Abstract: High-throughput data are usually a product of long and complex experiments in laboratories or fields. Due to the multi-step process when generating data, a concern for possible contamination in high-dimensional data is naturally more severe than low-dimensional counterparts.  We propose a new two-stage procedure for detecting multiple outliers when the dimension of the data is much larger than the available sample size. In the first stage, the data are split into two disjoint sets, one containing non-outliers and the other containing the rest of the data that are considered as potential outliers.

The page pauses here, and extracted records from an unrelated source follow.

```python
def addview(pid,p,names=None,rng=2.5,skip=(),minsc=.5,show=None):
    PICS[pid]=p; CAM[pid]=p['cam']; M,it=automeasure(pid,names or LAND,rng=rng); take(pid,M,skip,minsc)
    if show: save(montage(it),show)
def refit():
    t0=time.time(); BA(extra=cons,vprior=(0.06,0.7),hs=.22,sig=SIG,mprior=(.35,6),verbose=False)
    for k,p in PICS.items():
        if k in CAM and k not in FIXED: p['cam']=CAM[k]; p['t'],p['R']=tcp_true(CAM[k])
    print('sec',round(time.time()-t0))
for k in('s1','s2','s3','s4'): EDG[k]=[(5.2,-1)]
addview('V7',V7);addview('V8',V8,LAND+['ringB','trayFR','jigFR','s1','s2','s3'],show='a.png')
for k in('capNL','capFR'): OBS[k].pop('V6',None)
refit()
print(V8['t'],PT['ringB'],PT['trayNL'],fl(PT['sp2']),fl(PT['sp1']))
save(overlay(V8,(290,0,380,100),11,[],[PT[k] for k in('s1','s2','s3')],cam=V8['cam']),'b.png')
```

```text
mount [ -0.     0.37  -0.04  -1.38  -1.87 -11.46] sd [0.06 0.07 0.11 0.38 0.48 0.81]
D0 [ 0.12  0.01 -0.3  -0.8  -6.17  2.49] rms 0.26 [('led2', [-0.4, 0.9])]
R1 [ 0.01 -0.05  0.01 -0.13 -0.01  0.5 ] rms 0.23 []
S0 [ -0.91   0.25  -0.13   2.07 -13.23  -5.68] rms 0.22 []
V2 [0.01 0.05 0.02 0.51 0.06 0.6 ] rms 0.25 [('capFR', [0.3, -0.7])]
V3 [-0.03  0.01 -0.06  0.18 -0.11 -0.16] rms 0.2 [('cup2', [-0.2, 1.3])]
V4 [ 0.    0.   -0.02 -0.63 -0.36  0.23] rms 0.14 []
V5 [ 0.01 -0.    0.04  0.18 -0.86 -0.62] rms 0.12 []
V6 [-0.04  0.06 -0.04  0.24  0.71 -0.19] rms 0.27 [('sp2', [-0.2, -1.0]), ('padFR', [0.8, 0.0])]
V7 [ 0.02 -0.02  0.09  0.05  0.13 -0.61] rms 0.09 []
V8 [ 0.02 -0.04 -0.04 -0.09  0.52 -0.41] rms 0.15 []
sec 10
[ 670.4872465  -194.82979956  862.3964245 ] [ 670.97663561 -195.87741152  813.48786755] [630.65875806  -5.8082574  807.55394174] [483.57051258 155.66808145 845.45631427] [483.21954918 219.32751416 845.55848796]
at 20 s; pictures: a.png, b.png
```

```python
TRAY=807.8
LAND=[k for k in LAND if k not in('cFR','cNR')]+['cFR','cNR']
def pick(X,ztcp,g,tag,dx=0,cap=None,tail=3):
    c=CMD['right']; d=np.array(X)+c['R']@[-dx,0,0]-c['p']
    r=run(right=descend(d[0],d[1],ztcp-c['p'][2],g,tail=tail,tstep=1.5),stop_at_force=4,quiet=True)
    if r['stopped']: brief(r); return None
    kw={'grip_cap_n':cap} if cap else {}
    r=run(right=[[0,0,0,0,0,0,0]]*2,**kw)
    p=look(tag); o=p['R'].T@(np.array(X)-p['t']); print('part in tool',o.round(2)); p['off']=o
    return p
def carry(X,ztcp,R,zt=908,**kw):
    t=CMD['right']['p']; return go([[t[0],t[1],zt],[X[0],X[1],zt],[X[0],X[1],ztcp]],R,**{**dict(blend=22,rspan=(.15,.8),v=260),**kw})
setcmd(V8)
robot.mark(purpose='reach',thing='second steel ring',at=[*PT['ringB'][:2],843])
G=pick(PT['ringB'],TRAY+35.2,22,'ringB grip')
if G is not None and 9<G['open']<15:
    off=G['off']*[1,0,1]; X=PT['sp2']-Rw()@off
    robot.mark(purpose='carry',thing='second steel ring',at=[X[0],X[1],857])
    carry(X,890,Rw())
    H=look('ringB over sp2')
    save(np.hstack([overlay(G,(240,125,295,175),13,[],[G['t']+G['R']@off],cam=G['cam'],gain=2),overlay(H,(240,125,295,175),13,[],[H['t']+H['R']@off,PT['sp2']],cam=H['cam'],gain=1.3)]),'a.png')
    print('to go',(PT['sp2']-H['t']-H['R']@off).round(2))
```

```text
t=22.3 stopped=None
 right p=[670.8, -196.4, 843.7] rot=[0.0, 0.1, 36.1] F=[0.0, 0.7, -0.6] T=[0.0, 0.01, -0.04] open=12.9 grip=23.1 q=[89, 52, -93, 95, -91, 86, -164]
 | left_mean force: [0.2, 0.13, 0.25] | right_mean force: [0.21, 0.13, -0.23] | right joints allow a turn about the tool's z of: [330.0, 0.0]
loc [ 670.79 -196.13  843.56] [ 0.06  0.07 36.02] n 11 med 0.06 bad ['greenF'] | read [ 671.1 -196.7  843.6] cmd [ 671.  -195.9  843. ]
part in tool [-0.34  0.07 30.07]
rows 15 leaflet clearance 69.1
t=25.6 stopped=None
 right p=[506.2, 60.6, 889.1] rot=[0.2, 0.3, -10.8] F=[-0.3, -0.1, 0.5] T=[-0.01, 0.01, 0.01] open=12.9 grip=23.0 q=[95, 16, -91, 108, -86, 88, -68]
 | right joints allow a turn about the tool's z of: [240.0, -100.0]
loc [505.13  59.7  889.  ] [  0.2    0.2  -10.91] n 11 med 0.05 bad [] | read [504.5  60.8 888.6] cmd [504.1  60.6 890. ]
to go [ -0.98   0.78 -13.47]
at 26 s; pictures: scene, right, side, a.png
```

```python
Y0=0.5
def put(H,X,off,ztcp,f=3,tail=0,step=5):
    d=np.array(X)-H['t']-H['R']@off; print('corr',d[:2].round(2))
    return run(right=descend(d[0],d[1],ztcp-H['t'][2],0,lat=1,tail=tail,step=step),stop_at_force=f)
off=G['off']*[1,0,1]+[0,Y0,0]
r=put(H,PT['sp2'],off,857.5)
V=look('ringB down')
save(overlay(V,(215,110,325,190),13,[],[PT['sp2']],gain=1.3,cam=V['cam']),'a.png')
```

In the second stage, a series of hypothesis tests are conducted to test the abnormality of each candidate outlier. A nonparametric test based on uniform random rotations is adopted for hypothesis testing. The power of the proposed test is studied under a high-dimensional asymptotic framework and its finite-sample exactness is established under mild conditions. Numerical studies based on simulated examples and face recognition data suggest that the proposed approach is superior to the existing methods, especially in terms of false identification of non-outliers.

SEM217: Jose Blanchet, Stanford: Distributionally Robust Portfolio Selection and Estimation

Tuesday, April 26th @ 11:00-12:30 PM

Abstract: The focus of this talk is on decision-making rules that are designed to be min-max optimal. The decision-maker chooses a policy class (e.g. affine or even non-parametric classes) and chooses a member of the policy class by playing a (min-max) game against an adversary that chooses a probability distribution in a neighborhood of a baseline model. Both players want to optimize in opposite directions a risk loss. The adversary is able to choose from a non-parametric family (typically within a Wasserstein ball around the baseline model). When this formulation is applied to standard losses (e.g. Markowitz), we recover exact regularization representations which, combined with the existence of a Nash equilibrium provide a rich interpretation in terms of the adversarial robustness of traditional techniques. In addition, these formulations provide additional insights into an optimal selection of regularization parameters which avoids the use of cross-validation. This talk is based on several papers.